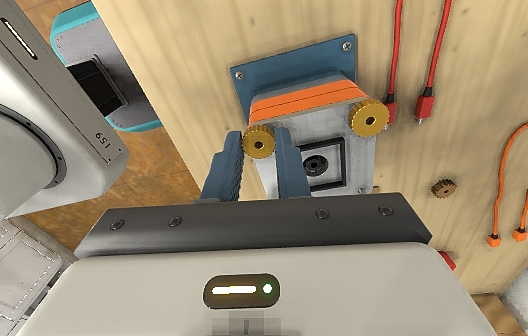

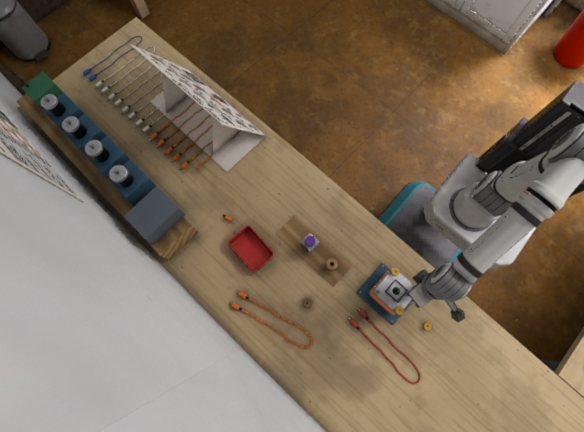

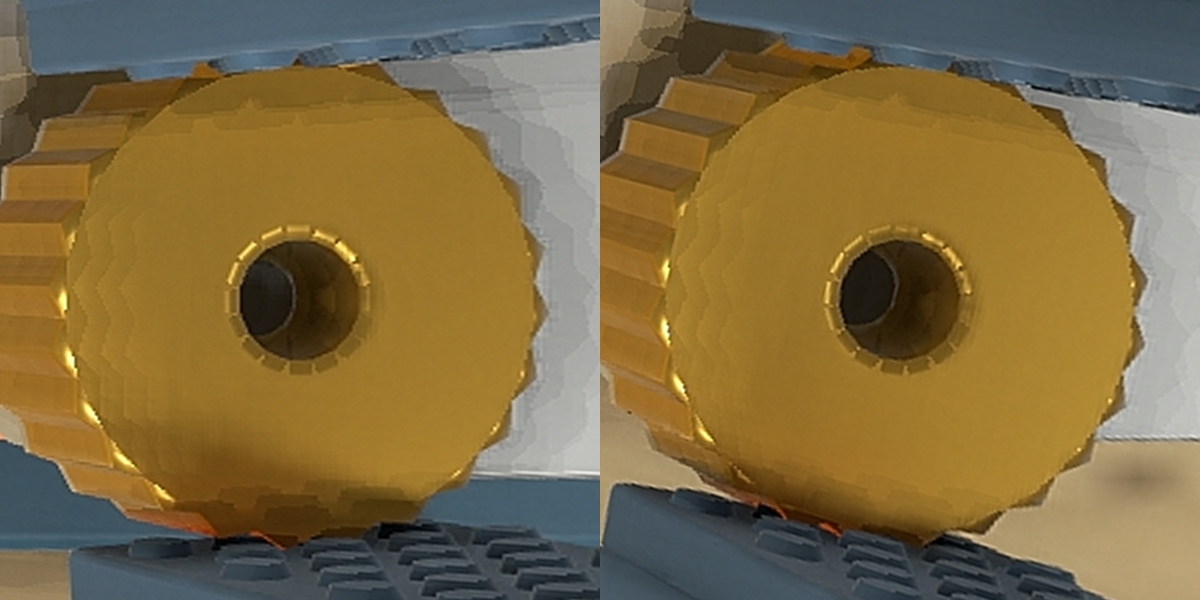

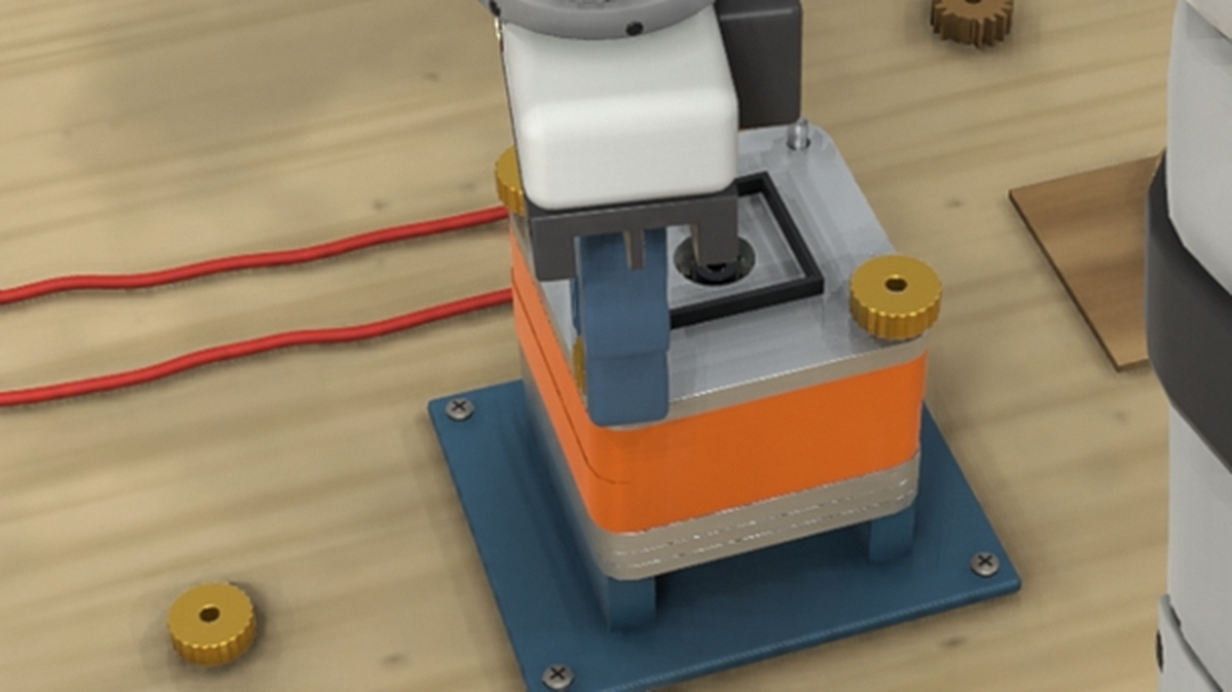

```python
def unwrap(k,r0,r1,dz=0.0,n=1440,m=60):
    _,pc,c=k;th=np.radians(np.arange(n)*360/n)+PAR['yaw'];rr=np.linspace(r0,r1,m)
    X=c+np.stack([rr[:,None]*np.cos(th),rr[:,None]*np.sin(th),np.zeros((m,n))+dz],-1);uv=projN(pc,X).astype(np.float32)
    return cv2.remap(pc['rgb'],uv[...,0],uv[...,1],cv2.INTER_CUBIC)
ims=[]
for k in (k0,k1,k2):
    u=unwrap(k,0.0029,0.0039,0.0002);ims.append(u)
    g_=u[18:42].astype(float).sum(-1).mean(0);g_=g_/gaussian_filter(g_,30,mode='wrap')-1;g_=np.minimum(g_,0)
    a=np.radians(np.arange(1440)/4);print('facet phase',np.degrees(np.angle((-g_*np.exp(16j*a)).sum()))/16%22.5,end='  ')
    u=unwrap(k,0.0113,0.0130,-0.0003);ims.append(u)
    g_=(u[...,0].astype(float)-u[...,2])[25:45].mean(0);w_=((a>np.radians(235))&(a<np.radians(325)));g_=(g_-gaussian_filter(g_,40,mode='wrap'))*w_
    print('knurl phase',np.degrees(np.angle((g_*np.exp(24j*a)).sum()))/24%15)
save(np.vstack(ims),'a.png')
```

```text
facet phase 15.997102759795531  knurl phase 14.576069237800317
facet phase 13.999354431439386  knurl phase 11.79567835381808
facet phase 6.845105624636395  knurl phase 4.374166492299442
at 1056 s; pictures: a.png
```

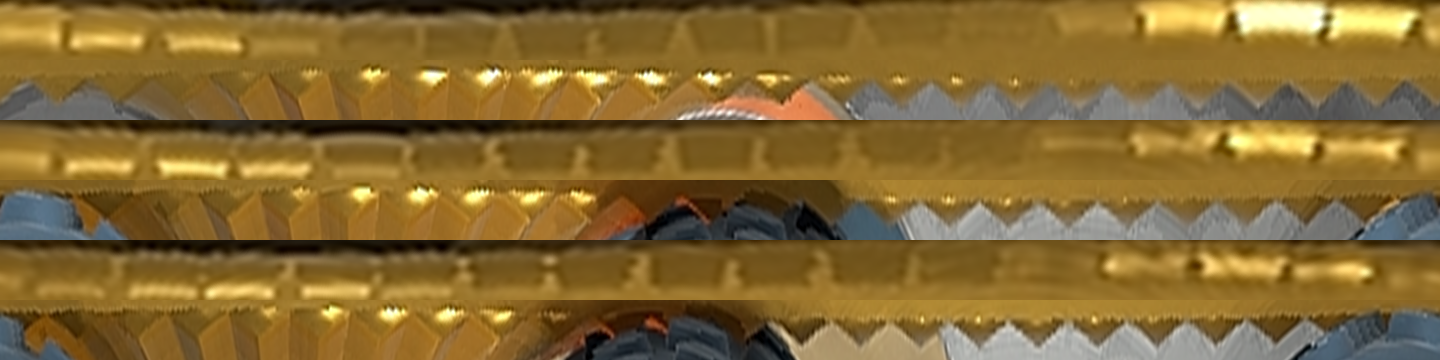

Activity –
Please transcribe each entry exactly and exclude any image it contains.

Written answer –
```python
def unwrap(k,r0,r1,dz=0.0,n=1440,m=60):
    _,pc,c=k;th=np.radians(np.arange(n)*360/n)+PAR['yaw'];rr=np.linspace(r0,r1,m)
    X=c+np.stack([rr[:,None]*np.cos(th),rr[:,None]*np.sin(th),np.zeros((m,n))+dz],-1);uv=projN(pc,X).astype(np.float32)
    return cv2.remap(pc['rgb'],uv[...,0],uv[...,1],cv2.INTER_CUBIC)
ims=[]
for k in (k0,k1,k2):
    u=unwrap(k,0.0029,0.0039,0.0002);ims.append(u)
    g_=u[18:42].astype(float).sum(-1).mean(0);g_=g_/gaussian_filter(g_,30,mode='wrap')-1;g_=np.minimum(g_,0)
    a=np.radians(np.arange(1440)/4);print('facet phase',np.degrees(np.angle((-g_*np.exp(16j*a)).sum()))/16%22.5,end='  ')
    u=unwrap(k,0.0113,0.0130,-0.0003);ims.append(u)
    g_=(u[...,0].astype(float)-u[...,2])[25:45].mean(0);w_=((a>np.radians(235))&(a<np.radians(325)));g_=(g_-gaussian_filter(g_,40,mode='wrap'))*w_
    print('knurl phase',np.degrees(np.angle((g_*np.exp(24j*a)).sum()))/24%15)
save(np.vstack(ims),'a.png')
```

```text
facet phase 15.997102759795531  knurl phase 14.576069237800317
facet phase 13.999354431439386  knurl phase 11.79567835381808
facet phase 6.845105624636395  knurl phase 4.374166492299442
at 1056 s; pictures: a.png
```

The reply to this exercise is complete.